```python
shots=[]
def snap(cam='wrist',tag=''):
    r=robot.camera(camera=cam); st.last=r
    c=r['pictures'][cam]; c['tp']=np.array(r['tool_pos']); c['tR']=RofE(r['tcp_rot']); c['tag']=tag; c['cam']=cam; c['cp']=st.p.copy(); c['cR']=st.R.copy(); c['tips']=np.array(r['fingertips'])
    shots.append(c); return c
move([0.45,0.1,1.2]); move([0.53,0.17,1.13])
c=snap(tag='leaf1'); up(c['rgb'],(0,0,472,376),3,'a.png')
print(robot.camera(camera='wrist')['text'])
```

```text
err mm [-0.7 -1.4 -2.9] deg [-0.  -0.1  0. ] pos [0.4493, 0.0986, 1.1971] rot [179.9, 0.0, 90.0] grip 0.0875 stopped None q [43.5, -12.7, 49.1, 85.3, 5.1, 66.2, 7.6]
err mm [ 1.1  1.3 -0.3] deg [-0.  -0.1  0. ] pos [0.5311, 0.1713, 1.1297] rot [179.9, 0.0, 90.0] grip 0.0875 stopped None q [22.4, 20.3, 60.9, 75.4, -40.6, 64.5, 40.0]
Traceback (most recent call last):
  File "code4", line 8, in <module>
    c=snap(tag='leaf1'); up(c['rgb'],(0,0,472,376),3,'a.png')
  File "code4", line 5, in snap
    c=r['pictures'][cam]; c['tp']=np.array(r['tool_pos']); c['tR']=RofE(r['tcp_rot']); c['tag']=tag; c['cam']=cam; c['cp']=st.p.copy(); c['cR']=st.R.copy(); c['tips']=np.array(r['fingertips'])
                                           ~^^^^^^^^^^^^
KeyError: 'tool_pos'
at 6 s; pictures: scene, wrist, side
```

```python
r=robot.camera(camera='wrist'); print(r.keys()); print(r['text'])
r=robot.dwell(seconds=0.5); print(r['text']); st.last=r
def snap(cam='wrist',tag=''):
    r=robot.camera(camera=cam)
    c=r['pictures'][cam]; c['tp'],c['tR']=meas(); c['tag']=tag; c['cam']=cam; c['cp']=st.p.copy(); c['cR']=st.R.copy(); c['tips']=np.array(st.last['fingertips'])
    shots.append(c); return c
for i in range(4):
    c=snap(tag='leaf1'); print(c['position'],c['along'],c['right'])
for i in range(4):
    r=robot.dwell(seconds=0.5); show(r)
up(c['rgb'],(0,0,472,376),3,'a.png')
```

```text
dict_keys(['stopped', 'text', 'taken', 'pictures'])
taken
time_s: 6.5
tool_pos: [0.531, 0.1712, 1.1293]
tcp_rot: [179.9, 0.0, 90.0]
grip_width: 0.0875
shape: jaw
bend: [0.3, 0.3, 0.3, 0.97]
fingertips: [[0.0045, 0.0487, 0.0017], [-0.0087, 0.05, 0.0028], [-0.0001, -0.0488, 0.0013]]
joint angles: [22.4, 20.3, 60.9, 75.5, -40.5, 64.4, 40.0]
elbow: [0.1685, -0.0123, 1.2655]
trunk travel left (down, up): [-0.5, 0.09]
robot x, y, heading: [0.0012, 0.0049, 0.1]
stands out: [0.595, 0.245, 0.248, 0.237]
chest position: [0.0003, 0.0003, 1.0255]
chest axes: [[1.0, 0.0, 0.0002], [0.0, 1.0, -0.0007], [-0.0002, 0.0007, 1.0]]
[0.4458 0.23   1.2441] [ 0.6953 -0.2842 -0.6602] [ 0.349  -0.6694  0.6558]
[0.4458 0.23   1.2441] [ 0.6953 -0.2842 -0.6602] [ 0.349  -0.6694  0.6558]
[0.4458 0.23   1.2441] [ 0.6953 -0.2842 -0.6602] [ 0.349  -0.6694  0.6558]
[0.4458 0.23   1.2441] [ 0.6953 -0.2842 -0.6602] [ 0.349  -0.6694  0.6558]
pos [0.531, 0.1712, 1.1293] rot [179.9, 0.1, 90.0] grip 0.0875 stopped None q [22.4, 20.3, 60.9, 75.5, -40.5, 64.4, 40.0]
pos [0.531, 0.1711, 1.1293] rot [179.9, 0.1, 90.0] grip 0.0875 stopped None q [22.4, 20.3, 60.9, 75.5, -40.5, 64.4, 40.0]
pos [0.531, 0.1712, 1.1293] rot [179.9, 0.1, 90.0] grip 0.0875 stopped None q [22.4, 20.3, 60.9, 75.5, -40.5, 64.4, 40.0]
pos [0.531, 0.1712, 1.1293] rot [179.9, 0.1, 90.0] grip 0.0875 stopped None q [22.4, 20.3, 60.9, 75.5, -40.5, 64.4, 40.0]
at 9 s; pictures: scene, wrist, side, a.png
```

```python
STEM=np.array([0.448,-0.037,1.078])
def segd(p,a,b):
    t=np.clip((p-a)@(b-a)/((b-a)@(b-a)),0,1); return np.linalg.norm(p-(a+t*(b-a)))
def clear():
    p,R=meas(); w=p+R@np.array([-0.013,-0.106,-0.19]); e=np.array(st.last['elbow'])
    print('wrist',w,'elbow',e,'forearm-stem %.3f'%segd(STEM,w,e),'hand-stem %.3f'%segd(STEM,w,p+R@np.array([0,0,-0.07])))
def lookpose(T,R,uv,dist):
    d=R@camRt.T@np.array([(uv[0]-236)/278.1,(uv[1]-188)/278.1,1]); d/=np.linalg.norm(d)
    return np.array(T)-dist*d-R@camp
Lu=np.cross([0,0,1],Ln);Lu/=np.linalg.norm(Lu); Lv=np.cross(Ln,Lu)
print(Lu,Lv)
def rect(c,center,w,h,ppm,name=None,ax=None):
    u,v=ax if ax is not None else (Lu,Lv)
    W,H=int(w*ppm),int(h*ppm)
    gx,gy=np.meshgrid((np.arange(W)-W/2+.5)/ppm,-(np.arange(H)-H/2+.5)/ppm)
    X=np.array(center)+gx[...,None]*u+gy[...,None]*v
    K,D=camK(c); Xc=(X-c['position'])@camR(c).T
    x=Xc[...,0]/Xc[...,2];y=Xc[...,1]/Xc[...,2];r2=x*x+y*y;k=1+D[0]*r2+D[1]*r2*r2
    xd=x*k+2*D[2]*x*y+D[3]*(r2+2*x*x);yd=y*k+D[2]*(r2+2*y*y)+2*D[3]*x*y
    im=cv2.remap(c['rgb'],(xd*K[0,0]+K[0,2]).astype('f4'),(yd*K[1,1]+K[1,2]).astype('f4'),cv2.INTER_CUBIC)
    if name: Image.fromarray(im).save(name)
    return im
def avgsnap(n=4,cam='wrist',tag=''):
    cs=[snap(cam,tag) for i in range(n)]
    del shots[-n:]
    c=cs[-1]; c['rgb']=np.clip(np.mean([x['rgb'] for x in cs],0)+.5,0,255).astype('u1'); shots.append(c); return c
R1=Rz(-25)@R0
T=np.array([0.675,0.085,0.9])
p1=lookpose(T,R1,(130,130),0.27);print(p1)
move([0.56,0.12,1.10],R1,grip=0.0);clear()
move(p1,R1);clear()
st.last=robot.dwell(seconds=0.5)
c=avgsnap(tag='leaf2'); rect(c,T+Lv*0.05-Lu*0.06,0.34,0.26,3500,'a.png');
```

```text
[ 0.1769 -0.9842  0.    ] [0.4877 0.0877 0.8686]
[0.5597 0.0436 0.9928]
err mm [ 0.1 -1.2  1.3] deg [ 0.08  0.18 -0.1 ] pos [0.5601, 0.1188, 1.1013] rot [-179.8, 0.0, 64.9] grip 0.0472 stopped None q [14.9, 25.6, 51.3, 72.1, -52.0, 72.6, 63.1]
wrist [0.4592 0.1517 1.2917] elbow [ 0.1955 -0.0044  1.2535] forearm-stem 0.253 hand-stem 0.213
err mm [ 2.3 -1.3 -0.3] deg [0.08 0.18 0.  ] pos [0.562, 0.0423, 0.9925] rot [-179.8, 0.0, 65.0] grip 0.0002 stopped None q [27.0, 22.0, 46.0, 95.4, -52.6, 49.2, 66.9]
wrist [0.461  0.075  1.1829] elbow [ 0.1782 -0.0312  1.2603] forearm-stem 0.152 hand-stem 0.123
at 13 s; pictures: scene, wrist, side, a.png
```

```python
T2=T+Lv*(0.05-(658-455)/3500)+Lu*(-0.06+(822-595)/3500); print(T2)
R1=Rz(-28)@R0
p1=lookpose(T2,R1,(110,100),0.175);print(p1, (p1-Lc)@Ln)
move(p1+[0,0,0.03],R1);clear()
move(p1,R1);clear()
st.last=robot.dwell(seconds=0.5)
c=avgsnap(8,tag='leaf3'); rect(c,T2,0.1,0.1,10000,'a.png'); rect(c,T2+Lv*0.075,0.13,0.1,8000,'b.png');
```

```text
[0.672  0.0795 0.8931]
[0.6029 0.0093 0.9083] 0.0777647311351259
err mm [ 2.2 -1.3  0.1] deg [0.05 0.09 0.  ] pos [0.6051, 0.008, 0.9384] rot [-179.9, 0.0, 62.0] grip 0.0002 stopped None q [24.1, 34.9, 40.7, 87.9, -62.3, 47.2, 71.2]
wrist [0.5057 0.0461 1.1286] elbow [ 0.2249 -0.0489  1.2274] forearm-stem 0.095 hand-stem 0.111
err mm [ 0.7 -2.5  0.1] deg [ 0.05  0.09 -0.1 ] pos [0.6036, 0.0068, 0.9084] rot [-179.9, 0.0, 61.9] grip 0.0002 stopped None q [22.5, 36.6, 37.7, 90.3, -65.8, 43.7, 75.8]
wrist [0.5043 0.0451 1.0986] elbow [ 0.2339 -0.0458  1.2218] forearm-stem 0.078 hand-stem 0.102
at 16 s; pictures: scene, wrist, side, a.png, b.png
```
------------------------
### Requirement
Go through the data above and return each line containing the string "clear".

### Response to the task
def clear():
move([0.56,0.12,1.10],R1,grip=0.0);clear()
move(p1,R1);clear()
move(p1+[0,0,0.03],R1);clear()
move(p1,R1);clear()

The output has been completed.